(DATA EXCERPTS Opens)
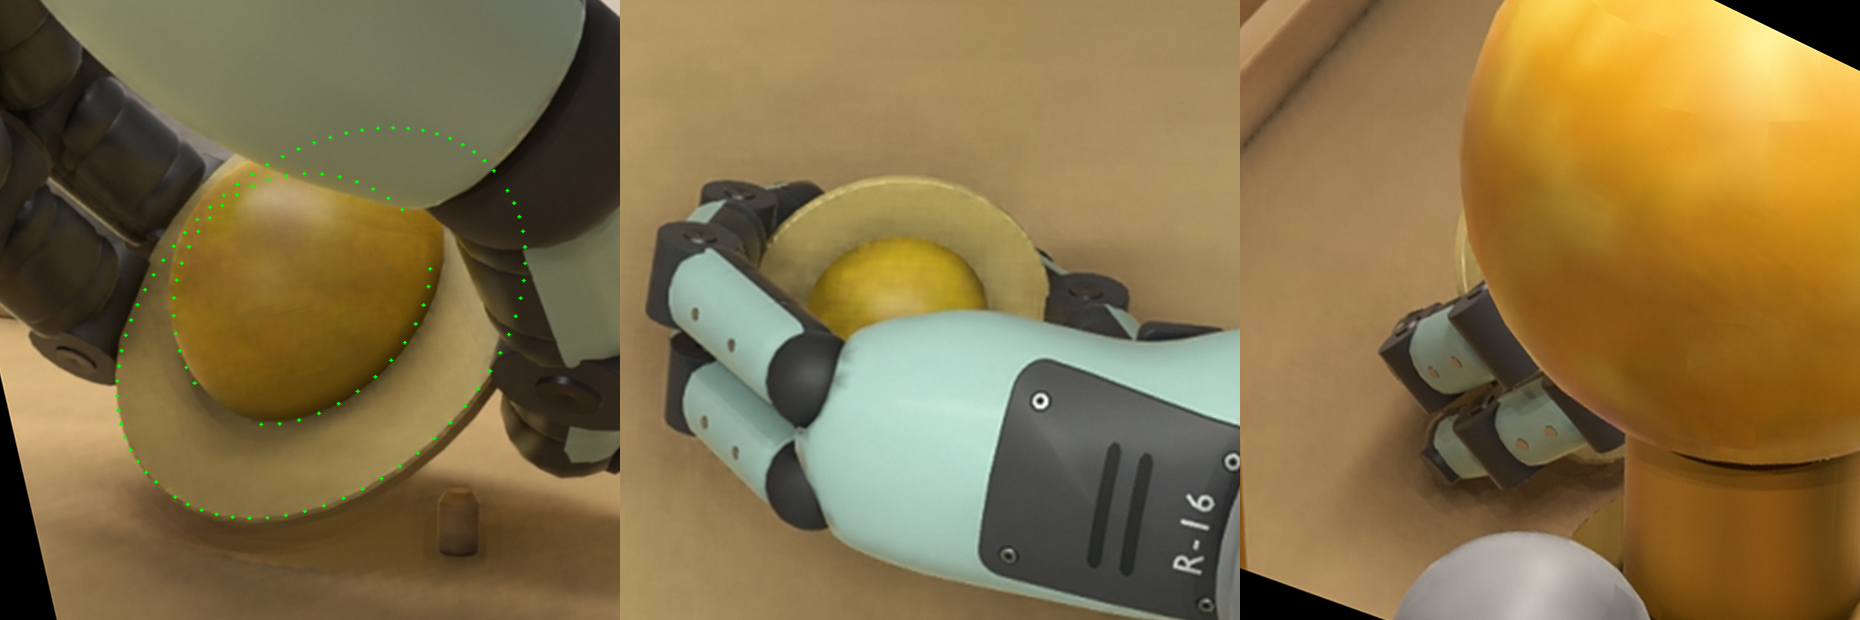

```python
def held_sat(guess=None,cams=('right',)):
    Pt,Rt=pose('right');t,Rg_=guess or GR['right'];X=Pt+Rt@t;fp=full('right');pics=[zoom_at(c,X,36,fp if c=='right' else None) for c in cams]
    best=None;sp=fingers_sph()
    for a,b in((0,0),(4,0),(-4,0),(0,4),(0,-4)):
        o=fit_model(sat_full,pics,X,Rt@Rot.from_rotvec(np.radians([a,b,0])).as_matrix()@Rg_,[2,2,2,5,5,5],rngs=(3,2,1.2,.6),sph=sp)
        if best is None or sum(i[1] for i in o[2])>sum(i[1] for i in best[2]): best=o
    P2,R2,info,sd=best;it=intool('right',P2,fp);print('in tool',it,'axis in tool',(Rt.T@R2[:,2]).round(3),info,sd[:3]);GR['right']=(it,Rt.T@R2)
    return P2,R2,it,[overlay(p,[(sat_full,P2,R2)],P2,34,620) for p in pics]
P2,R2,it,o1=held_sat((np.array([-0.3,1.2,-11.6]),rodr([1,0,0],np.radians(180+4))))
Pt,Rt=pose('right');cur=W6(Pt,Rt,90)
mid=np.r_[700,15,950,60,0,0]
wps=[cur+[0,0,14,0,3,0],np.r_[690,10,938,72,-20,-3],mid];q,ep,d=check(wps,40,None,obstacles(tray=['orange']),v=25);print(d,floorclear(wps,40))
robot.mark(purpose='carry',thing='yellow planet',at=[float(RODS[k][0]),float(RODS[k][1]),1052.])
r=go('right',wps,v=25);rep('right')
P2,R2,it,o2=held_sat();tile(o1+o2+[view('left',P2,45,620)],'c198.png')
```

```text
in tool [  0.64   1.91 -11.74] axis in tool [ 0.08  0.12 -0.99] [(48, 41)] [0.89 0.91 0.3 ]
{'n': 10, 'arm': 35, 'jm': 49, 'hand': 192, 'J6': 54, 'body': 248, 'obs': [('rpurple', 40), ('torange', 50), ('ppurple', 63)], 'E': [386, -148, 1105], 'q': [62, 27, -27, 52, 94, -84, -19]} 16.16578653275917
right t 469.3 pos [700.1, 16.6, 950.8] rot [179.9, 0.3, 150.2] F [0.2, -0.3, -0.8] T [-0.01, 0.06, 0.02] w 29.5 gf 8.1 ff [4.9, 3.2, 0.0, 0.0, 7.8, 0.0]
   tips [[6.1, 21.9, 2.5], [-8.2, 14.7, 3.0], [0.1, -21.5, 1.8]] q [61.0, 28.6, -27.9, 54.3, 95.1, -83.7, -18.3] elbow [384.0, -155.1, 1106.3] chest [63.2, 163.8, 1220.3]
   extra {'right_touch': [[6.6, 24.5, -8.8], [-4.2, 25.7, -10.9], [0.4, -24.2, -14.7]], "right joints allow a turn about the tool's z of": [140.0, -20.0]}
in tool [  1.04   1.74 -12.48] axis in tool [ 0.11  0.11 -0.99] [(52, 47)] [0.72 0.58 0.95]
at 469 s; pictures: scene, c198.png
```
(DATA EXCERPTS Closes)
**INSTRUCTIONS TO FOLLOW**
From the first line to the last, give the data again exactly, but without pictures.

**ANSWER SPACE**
```python
def held_sat(guess=None,cams=('right',)):
    Pt,Rt=pose('right');t,Rg_=guess or GR['right'];X=Pt+Rt@t;fp=full('right');pics=[zoom_at(c,X,36,fp if c=='right' else None) for c in cams]
    best=None;sp=fingers_sph()
    for a,b in((0,0),(4,0),(-4,0),(0,4),(0,-4)):
        o=fit_model(sat_full,pics,X,Rt@Rot.from_rotvec(np.radians([a,b,0])).as_matrix()@Rg_,[2,2,2,5,5,5],rngs=(3,2,1.2,.6),sph=sp)
        if best is None or sum(i[1] for i in o[2])>sum(i[1] for i in best[2]): best=o
    P2,R2,info,sd=best;it=intool('right',P2,fp);print('in tool',it,'axis in tool',(Rt.T@R2[:,2]).round(3),info,sd[:3]);GR['right']=(it,Rt.T@R2)
    return P2,R2,it,[overlay(p,[(sat_full,P2,R2)],P2,34,620) for p in pics]
P2,R2,it,o1=held_sat((np.array([-0.3,1.2,-11.6]),rodr([1,0,0],np.radians(180+4))))
Pt,Rt=pose('right');cur=W6(Pt,Rt,90)
mid=np.r_[700,15,950,60,0,0]
wps=[cur+[0,0,14,0,3,0],np.r_[690,10,938,72,-20,-3],mid];q,ep,d=check(wps,40,None,obstacles(tray=['orange']),v=25);print(d,floorclear(wps,40))
robot.mark(purpose='carry',thing='yellow planet',at=[float(RODS[k][0]),float(RODS[k][1]),1052.])
r=go('right',wps,v=25);rep('right')
P2,R2,it,o2=held_sat();tile(o1+o2+[view('left',P2,45,620)],'c198.png')
```

```text
in tool [  0.64   1.91 -11.74] axis in tool [ 0.08  0.12 -0.99] [(48, 41)] [0.89 0.91 0.3 ]
{'n': 10, 'arm': 35, 'jm': 49, 'hand': 192, 'J6': 54, 'body': 248, 'obs': [('rpurple', 40), ('torange', 50), ('ppurple', 63)], 'E': [386, -148, 1105], 'q': [62, 27, -27, 52, 94, -84, -19]} 16.16578653275917
right t 469.3 pos [700.1, 16.6, 950.8] rot [179.9, 0.3, 150.2] F [0.2, -0.3, -0.8] T [-0.01, 0.06, 0.02] w 29.5 gf 8.1 ff [4.9, 3.2, 0.0, 0.0, 7.8, 0.0]
   tips [[6.1, 21.9, 2.5], [-8.2, 14.7, 3.0], [0.1, -21.5, 1.8]] q [61.0, 28.6, -27.9, 54.3, 95.1, -83.7, -18.3] elbow [384.0, -155.1, 1106.3] chest [63.2, 163.8, 1220.3]
   extra {'right_touch': [[6.6, 24.5, -8.8], [-4.2, 25.7, -10.9], [0.4, -24.2, -14.7]], "right joints allow a turn about the tool's z of": [140.0, -20.0]}
in tool [  1.04   1.74 -12.48] axis in tool [ 0.11  0.11 -0.99] [(52, 47)] [0.72 0.58 0.95]
at 469 s; pictures: scene, c198.png
```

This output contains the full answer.